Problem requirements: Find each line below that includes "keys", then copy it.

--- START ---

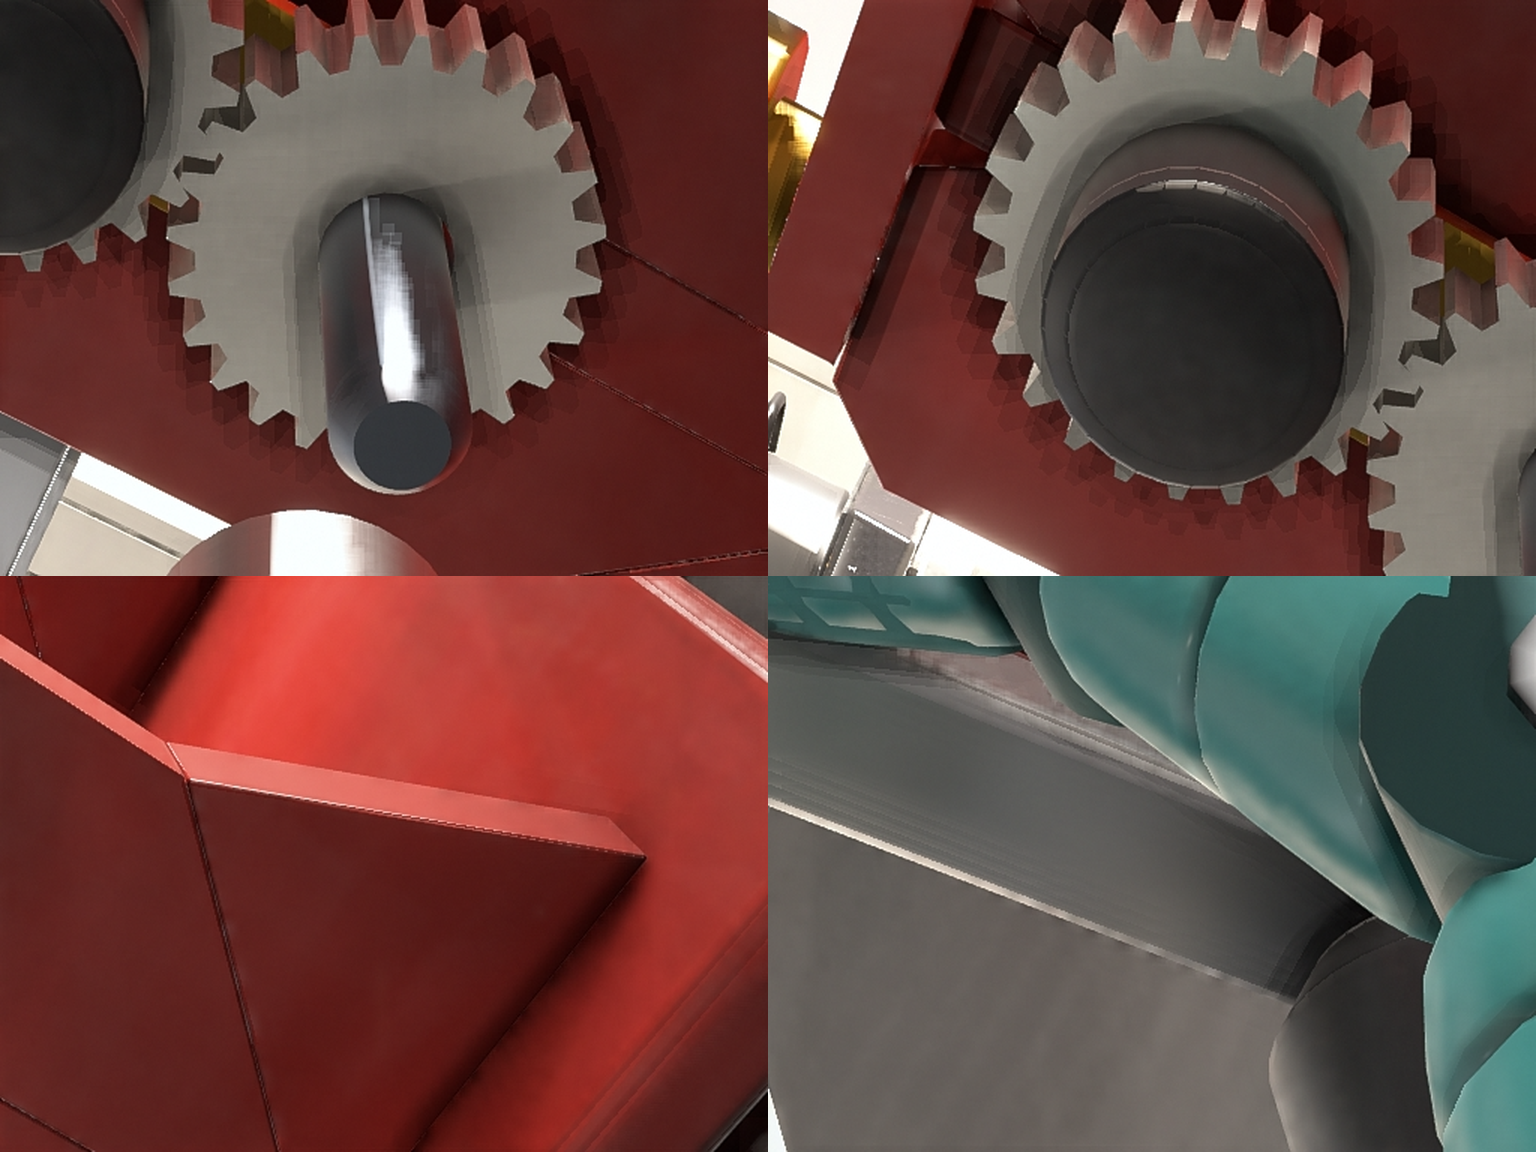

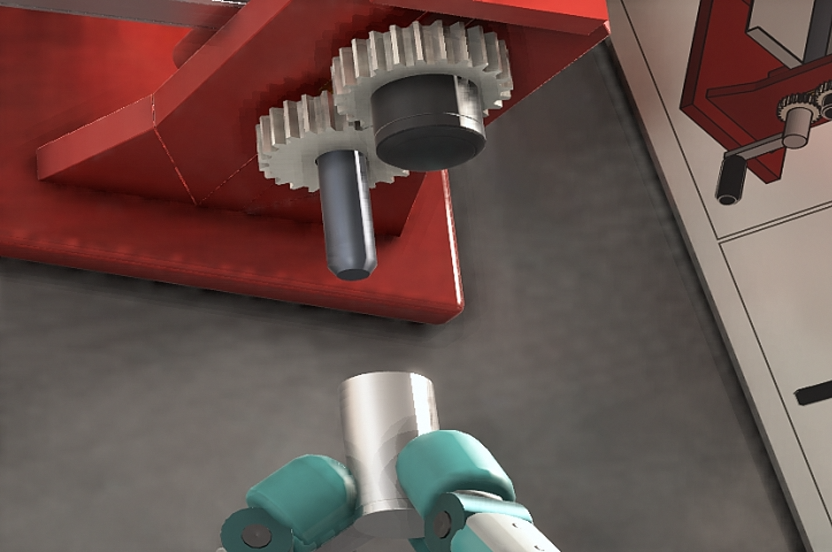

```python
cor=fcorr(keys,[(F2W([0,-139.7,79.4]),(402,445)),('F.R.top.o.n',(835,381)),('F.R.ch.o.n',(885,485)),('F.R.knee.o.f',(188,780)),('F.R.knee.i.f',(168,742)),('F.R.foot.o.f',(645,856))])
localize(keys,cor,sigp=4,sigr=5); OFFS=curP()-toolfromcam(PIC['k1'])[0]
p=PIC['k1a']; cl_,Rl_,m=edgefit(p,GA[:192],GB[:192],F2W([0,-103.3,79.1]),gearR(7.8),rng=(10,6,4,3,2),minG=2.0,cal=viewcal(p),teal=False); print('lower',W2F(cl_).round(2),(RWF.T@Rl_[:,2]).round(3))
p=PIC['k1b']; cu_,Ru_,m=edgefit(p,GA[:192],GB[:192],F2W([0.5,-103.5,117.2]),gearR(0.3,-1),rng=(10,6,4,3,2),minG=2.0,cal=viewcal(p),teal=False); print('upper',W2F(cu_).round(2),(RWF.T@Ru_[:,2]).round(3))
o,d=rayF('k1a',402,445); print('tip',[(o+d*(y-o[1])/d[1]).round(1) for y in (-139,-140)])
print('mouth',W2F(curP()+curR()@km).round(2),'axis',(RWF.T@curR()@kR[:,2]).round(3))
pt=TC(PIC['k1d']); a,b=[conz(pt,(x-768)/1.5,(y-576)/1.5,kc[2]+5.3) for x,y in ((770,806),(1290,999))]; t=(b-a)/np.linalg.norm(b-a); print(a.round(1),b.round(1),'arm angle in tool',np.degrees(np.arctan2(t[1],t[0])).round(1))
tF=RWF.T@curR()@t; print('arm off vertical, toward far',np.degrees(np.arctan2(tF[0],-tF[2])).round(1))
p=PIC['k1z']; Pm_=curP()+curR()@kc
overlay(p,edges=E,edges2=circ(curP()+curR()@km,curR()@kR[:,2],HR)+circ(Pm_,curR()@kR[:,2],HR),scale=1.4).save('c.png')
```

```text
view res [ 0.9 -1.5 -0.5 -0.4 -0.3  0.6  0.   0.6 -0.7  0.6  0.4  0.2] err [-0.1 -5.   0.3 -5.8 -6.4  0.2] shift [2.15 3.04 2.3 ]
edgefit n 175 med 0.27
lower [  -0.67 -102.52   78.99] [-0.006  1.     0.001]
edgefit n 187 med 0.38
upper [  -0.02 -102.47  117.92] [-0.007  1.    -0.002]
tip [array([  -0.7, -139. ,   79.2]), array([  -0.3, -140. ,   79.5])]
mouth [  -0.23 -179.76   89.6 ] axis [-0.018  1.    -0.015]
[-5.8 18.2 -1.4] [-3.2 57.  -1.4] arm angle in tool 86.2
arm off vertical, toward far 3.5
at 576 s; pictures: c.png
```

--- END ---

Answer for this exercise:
cor=fcorr(keys,[(F2W([0,-139.7,79.4]),(402,445)),('F.R.top.o.n',(835,381)),('F.R.ch.o.n',(885,485)),('F.R.knee.o.f',(188,780)),('F.R.knee.i.f',(168,742)),('F.R.foot.o.f',(645,856))])
localize(keys,cor,sigp=4,sigr=5); OFFS=curP()-toolfromcam(PIC['k1'])[0]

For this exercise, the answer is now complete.